This gentleman, our readers will perceive, was Arthur Sydenham, the
playmate in childhood, and the friend in youth, to the illused and now
deserted Dora; of whom he had thought much too often for his happiness,
but not for his virtue, for his manhood at this time displayed the
promise of his youth; and although a more than ordinary degree of
thoughtfulness was remarked in him, and strangers wondered “why any
shade of melancholy should rest on the mind of one so happily situated,
and so highly gifted;” his parents, sisters, and friends, could scarcely
desire him to be other than they found him.
Of the character and manners of Mr.
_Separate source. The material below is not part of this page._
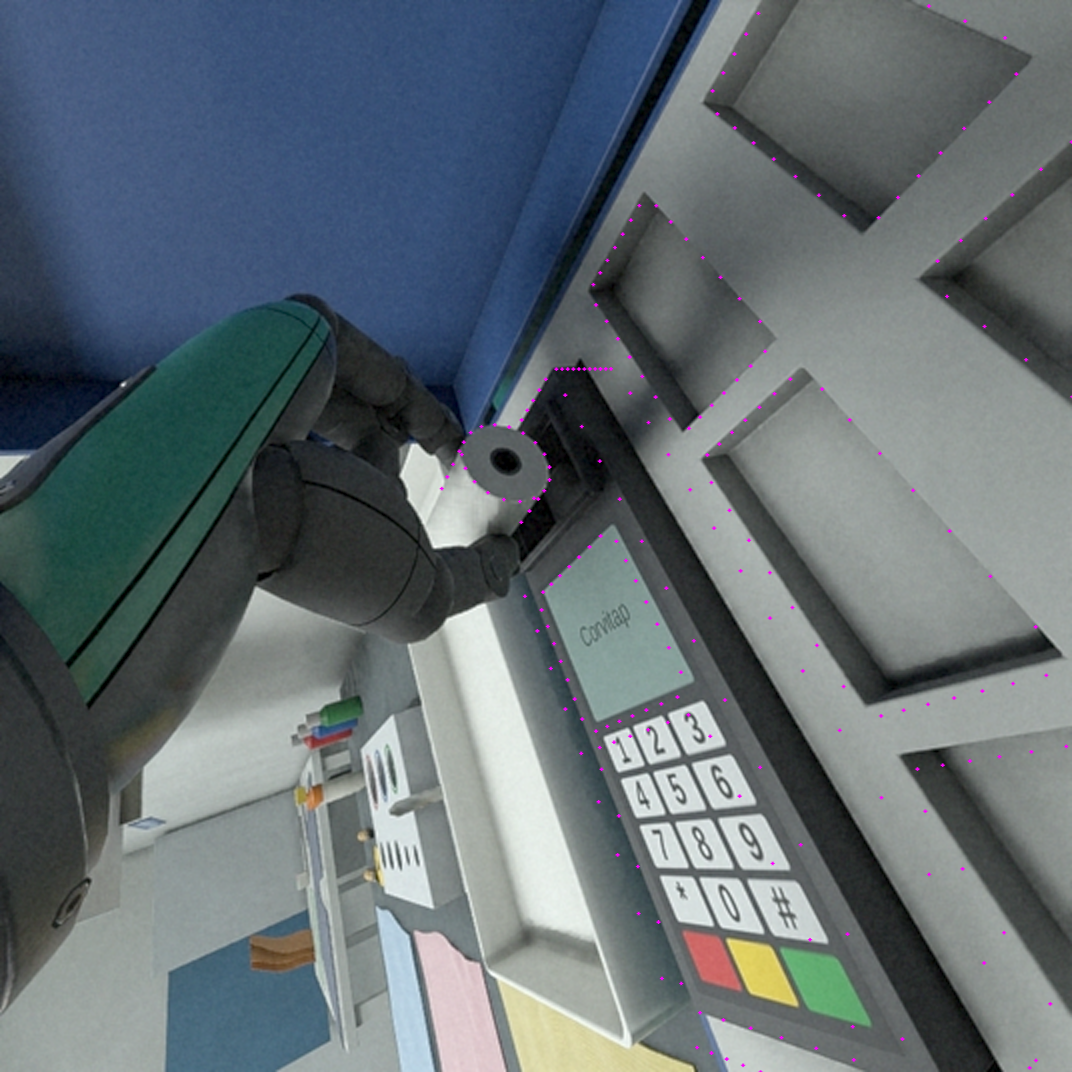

Stancliffe, Sydenham knew nothing,
beyond the folly and madness which had led to his present situation, and
which was loudly spoken of, and of course gave him a pang beyond what
his compassion could inflict for the husband, by compelling him to feel
for the wife. Indeed the offender himself, when reduced to weakness, and
stretched on the bed of pain, was fully aware that his conduct had been
most reprehensible; and as he could not tell the world how many causes
had combined to awaken the irritation which in fact amounted to madness,
and thence produced such terrible results, (since these causes were
combined with the crimes which he shrunk from exposing) it was evident
that he must continue to suffer the penalties he had drawn upon himself,
and be denied even that pity generally accorded to the suffering.
In the frame of mind produced by such reflections, and in a state of
extreme bodily weakness from the loss of blood, (a circumstance which
drew reflections on the state to which he had reduced poor Frank, of the
most heart-rending nature) he was found by Sydenham. So cheering and
consolatory was the voice of kindness in such a moment, to one who was a
“stranger in a strange land,” and conscious of meriting punishment
beyond what he suffered, that it unlocked all the sluices of feeling,
and presented him to Sydenham in the light of an erring but most
interesting man, whose person and manners were indeed well calculated to
impress even the heart of Dora, young and inexperienced as she had been
at the time of her marriage, and also unhappily situated in her family.
Stancliffe confirmed this impression by speaking most handsomely of his
adversary, alluding to remote causes for his own awakened irritation,
and wishing for the assistance of his wife as the only person on whose
care and skill he could rely for his recovery; yet observing, “that as
she was engaged in nursing her sick brother, he could not blame her if
she did not obey his summons.”
As Stancliffe uttered the last words, he was evidently in great
confusion, and uttered them with difficult respiration; but as the
feelings of his hearer were also awakened into a state of solicitude,
and almost alarm, it passed unnoticed. Sydenham endeavoured to fulfil
the wishes of the medical attendants in soothing the mind of the wounded
man; and either from his kindness, his reasoning, or the weakness of the
patient, it was certain he left him at least more tranquil than he found
him.
A very short time had sufficed to cool the guilty passion of Stancliffe
for the poor girl who was its victim, and whom at length he had taken
away more in consequence of a preconcerted plan than the dictates of
vicious love; since the consequence of his rage towards the innocent
object of his suspicion, had nearly destroyed every sensation save that
of fear for the consequences. He left home under an alarm of spirits, an
agitation of nerves, which rendered him incapable of rejoicing in the
success of his enterprise; and his eyes had been so forcibly opened to
the wickedness of his own conduct, and the difficulties with which it
had environed him, that he could not close them to it—if he endeavoured
to forget his own thoughts by conversation, he was compelled to find
that the few ideas, and the ignorance of his companion, soon exhausted
his hopes of relief from that quarter; and in the present state of his
mind, the poor girl appeared much more deficient than she really was; he
cursed his blindness for having tied himself to a fool, and lamented
that his success afforded no triumph, his sin no pleasure.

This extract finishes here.